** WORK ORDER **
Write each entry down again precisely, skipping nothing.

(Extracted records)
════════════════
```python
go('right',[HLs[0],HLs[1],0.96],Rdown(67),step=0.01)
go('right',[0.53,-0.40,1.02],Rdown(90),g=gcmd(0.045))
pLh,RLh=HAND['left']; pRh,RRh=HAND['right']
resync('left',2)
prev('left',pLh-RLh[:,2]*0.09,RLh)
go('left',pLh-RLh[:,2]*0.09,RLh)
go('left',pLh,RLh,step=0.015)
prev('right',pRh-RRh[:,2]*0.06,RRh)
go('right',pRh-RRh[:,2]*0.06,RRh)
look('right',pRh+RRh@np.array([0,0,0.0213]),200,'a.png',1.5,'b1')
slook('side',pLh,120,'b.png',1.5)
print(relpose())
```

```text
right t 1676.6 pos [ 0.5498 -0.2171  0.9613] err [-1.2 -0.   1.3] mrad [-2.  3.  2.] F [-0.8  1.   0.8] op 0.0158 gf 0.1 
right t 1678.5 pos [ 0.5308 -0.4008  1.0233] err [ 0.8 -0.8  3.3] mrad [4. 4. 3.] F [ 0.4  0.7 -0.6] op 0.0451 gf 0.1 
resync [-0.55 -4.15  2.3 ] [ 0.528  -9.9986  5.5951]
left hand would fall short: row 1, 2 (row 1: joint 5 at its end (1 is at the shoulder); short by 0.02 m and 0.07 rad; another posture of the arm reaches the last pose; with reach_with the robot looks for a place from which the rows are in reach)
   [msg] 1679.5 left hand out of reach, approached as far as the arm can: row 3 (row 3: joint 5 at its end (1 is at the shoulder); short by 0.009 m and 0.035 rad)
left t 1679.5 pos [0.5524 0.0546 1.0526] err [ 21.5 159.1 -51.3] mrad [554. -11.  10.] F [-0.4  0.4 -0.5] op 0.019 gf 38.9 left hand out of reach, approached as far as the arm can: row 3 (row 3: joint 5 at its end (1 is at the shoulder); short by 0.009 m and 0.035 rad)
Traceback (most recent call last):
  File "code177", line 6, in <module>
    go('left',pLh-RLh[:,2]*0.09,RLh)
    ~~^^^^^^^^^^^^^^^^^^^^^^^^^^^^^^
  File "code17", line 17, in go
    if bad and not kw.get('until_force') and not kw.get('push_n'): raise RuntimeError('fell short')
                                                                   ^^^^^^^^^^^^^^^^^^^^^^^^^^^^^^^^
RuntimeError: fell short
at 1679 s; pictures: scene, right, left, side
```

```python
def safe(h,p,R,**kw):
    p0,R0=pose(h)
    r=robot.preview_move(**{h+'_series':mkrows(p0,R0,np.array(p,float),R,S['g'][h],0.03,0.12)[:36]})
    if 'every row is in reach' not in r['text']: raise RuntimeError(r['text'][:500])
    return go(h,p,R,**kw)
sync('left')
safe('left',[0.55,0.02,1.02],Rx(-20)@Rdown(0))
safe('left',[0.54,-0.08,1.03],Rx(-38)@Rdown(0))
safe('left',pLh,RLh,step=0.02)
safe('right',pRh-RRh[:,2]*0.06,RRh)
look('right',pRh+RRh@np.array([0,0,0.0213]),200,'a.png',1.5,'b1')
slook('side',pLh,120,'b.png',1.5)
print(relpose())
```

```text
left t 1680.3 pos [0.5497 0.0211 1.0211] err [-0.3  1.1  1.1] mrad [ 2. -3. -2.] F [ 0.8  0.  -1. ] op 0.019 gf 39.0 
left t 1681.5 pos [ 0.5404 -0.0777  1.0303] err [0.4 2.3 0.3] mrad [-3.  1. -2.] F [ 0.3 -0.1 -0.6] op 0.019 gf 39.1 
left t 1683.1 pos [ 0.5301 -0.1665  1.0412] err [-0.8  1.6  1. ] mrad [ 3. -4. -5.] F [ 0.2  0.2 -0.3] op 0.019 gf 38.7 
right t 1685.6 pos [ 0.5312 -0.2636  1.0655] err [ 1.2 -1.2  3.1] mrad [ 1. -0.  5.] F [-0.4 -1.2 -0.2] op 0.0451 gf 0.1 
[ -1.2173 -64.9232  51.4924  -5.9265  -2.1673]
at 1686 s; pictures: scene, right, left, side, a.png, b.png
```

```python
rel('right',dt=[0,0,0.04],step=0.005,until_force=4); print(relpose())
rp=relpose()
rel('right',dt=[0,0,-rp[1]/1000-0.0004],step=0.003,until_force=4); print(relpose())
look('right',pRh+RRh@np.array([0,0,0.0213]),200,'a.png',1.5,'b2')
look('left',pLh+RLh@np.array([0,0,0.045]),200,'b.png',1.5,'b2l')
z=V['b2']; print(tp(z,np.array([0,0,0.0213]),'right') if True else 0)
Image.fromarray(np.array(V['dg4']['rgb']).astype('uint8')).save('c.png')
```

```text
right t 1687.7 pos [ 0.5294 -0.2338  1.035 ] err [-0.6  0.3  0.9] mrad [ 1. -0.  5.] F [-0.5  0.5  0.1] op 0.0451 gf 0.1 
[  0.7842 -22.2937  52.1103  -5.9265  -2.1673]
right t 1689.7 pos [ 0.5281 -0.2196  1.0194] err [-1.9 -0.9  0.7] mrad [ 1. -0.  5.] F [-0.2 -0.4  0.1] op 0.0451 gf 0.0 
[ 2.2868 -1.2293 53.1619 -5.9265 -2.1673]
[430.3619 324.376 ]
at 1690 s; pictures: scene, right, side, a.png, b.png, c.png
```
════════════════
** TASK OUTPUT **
```python
go('right',[HLs[0],HLs[1],0.96],Rdown(67),step=0.01)
go('right',[0.53,-0.40,1.02],Rdown(90),g=gcmd(0.045))
pLh,RLh=HAND['left']; pRh,RRh=HAND['right']
resync('left',2)
prev('left',pLh-RLh[:,2]*0.09,RLh)
go('left',pLh-RLh[:,2]*0.09,RLh)
go('left',pLh,RLh,step=0.015)
prev('right',pRh-RRh[:,2]*0.06,RRh)
go('right',pRh-RRh[:,2]*0.06,RRh)
look('right',pRh+RRh@np.array([0,0,0.0213]),200,'a.png',1.5,'b1')
slook('side',pLh,120,'b.png',1.5)
print(relpose())
```

```text
right t 1676.6 pos [ 0.5498 -0.2171  0.9613] err [-1.2 -0.   1.3] mrad [-2.  3.  2.] F [-0.8  1.   0.8] op 0.0158 gf 0.1 
right t 1678.5 pos [ 0.5308 -0.4008  1.0233] err [ 0.8 -0.8  3.3] mrad [4. 4. 3.] F [ 0.4  0.7 -0.6] op 0.0451 gf 0.1 
resync [-0.55 -4.15  2.3 ] [ 0.528  -9.9986  5.5951]
left hand would fall short: row 1, 2 (row 1: joint 5 at its end (1 is at the shoulder); short by 0.02 m and 0.07 rad; another posture of the arm reaches the last pose; with reach_with the robot looks for a place from which the rows are in reach)
   [msg] 1679.5 left hand out of reach, approached as far as the arm can: row 3 (row 3: joint 5 at its end (1 is at the shoulder); short by 0.009 m and 0.035 rad)
left t 1679.5 pos [0.5524 0.0546 1.0526] err [ 21.5 159.1 -51.3] mrad [554. -11.  10.] F [-0.4  0.4 -0.5] op 0.019 gf 38.9 left hand out of reach, approached as far as the arm can: row 3 (row 3: joint 5 at its end (1 is at the shoulder); short by 0.009 m and 0.035 rad)
Traceback (most recent call last):
  File "code177", line 6, in <module>
    go('left',pLh-RLh[:,2]*0.09,RLh)
    ~~^^^^^^^^^^^^^^^^^^^^^^^^^^^^^^
  File "code17", line 17, in go
    if bad and not kw.get('until_force') and not kw.get('push_n'): raise RuntimeError('fell short')
                                                                   ^^^^^^^^^^^^^^^^^^^^^^^^^^^^^^^^
RuntimeError: fell short
at 1679 s; pictures: scene, right, left, side
```

```python
def safe(h,p,R,**kw):
    p0,R0=pose(h)
    r=robot.preview_move(**{h+'_series':mkrows(p0,R0,np.array(p,float),R,S['g'][h],0.03,0.12)[:36]})
    if 'every row is in reach' not in r['text']: raise RuntimeError(r['text'][:500])
    return go(h,p,R,**kw)
sync('left')
safe('left',[0.55,0.02,1.02],Rx(-20)@Rdown(0))
safe('left',[0.54,-0.08,1.03],Rx(-38)@Rdown(0))
safe('left',pLh,RLh,step=0.02)
safe('right',pRh-RRh[:,2]*0.06,RRh)
look('right',pRh+RRh@np.array([0,0,0.0213]),200,'a.png',1.5,'b1')
slook('side',pLh,120,'b.png',1.5)
print(relpose())
```

```text
left t 1680.3 pos [0.5497 0.0211 1.0211] err [-0.3  1.1  1.1] mrad [ 2. -3. -2.] F [ 0.8  0.  -1. ] op 0.019 gf 39.0 
left t 1681.5 pos [ 0.5404 -0.0777  1.0303] err [0.4 2.3 0.3] mrad [-3.  1. -2.] F [ 0.3 -0.1 -0.6] op 0.019 gf 39.1 
left t 1683.1 pos [ 0.5301 -0.1665  1.0412] err [-0.8  1.6  1. ] mrad [ 3. -4. -5.] F [ 0.2  0.2 -0.3] op 0.019 gf 38.7 
right t 1685.6 pos [ 0.5312 -0.2636  1.0655] err [ 1.2 -1.2  3.1] mrad [ 1. -0.  5.] F [-0.4 -1.2 -0.2] op 0.0451 gf 0.1 
[ -1.2173 -64.9232  51.4924  -5.9265  -2.1673]
at 1686 s; pictures: scene, right, left, side, a.png, b.png
```

```python
rel('right',dt=[0,0,0.04],step=0.005,until_force=4); print(relpose())
rp=relpose()
rel('right',dt=[0,0,-rp[1]/1000-0.0004],step=0.003,until_force=4); print(relpose())
look('right',pRh+RRh@np.array([0,0,0.0213]),200,'a.png',1.5,'b2')
look('left',pLh+RLh@np.array([0,0,0.045]),200,'b.png',1.5,'b2l')
z=V['b2']; print(tp(z,np.array([0,0,0.0213]),'right') if True else 0)
Image.fromarray(np.array(V['dg4']['rgb']).astype('uint8')).save('c.png')
```

```text
right t 1687.7 pos [ 0.5294 -0.2338  1.035 ] err [-0.6  0.3  0.9] mrad [ 1. -0.  5.] F [-0.5  0.5  0.1] op 0.0451 gf 0.1 
[  0.7842 -22.2937  52.1103  -5.9265  -2.1673]
right t 1689.7 pos [ 0.5281 -0.2196  1.0194] err [-1.9 -0.9  0.7] mrad [ 1. -0.  5.] F [-0.2 -0.4  0.1] op 0.0451 gf 0.0 
[ 2.2868 -1.2293 53.1619 -5.9265 -2.1673]
[430.3619 324.376 ]
at 1690 s; pictures: scene, right, side, a.png, b.png, c.png
```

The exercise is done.